After a year at St. Louis Community College–Meramec, Kuziez received a scholarship through Phi Theta Kappa to attend UMSL, and in the fall of 2014 she took an introductory biology course that put her resolve to the test.

“I set high standards for myself, and one day I was crying, because I couldn’t do it,” she recalls. “My instructor saw me very frustrated, and he talked to me and reminded me that I was a good student and always going for excellence. That was a real encouragement that sticks in my mind.”

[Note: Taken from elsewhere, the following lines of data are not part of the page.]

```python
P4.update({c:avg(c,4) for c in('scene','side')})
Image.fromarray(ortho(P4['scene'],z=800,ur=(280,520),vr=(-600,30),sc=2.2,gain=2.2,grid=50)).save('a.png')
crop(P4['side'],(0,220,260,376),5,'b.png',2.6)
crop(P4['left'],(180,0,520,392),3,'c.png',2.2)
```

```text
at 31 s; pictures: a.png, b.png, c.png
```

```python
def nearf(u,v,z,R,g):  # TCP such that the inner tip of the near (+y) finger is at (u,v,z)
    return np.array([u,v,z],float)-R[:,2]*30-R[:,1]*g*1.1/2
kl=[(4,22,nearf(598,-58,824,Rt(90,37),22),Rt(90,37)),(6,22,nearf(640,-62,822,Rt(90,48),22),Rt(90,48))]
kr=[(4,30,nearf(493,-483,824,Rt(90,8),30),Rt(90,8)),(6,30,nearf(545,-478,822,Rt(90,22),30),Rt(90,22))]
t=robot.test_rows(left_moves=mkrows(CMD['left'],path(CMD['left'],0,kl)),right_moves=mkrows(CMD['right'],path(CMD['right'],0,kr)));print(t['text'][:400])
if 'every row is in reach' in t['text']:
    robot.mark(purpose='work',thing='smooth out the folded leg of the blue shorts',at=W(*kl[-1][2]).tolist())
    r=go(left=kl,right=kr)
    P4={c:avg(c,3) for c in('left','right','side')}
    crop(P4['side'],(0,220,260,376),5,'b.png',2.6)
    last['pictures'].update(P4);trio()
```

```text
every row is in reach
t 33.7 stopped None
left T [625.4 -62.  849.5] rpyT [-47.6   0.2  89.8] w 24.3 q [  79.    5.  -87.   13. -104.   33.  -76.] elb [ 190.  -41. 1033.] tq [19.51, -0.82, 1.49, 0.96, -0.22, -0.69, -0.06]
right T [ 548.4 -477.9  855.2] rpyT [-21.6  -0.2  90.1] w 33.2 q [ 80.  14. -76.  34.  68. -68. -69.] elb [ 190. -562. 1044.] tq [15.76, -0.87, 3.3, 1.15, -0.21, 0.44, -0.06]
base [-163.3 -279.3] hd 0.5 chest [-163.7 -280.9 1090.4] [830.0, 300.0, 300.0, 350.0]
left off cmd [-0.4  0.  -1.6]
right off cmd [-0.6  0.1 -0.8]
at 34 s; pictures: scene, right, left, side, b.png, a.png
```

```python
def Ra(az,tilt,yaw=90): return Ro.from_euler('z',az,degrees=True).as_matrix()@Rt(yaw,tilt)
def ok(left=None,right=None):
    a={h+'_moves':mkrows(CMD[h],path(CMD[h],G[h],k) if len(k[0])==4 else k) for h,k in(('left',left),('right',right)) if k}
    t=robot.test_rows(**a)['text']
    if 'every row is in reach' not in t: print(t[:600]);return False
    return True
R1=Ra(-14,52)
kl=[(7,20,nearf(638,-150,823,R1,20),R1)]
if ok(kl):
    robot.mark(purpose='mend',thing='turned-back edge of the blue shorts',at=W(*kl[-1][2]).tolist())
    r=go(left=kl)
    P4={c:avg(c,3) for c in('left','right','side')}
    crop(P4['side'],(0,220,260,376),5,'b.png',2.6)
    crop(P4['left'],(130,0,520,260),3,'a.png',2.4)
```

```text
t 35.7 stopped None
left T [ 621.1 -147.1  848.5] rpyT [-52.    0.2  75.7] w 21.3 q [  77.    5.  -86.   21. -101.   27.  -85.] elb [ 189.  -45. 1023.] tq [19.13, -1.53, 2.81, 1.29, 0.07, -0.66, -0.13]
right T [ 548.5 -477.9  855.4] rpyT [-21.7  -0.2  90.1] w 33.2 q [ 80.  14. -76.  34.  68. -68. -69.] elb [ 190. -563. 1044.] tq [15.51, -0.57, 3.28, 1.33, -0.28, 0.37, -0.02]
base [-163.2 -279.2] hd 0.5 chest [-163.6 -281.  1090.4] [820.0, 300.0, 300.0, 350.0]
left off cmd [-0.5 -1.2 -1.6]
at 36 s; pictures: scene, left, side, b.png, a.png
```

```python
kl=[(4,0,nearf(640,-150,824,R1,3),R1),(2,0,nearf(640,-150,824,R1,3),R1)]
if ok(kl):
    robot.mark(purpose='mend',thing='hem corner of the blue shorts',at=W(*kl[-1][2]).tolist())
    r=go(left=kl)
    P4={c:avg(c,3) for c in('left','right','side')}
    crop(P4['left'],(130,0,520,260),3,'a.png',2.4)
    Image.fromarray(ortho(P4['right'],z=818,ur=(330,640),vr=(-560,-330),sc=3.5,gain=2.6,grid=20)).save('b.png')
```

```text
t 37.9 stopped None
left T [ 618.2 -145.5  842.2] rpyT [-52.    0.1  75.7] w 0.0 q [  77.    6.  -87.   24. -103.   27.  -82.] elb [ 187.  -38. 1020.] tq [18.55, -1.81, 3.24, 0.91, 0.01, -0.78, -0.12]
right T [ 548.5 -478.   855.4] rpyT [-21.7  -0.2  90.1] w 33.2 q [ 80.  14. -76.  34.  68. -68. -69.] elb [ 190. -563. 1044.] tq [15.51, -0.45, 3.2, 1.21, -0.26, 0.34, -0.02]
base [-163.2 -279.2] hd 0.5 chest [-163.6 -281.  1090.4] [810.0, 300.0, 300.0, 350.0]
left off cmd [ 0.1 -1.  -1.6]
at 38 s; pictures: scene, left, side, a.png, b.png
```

Her professor’s uplifting words about her are also very true, judging from her early acceptance into the highly selective UMKC Medical Scholars Program. That tentatively guarantees her a spot in the school’s M.D. program after she graduates from UMSL this fall. Still, she keeps a tattered MCAT study manual close at hand, with that key exam looming.

Hoping to one day return to Syria as a pediatrician and help to alleviate the suffering that some loved ones are still experiencing, Kuziez is full of gratitude about her own journey.

“Coming to the United States, my biggest fear was that I look different and speak a different language, and with all of the conflicts going on, sometimes you feel unwanted,” she says. “UMSL provided a safe atmosphere to acquire knowledge in. They didn’t judge me based on my religion or any of that. I felt equal and very welcomed, and UMSL also opened my eyes to science and helped me explore my options.”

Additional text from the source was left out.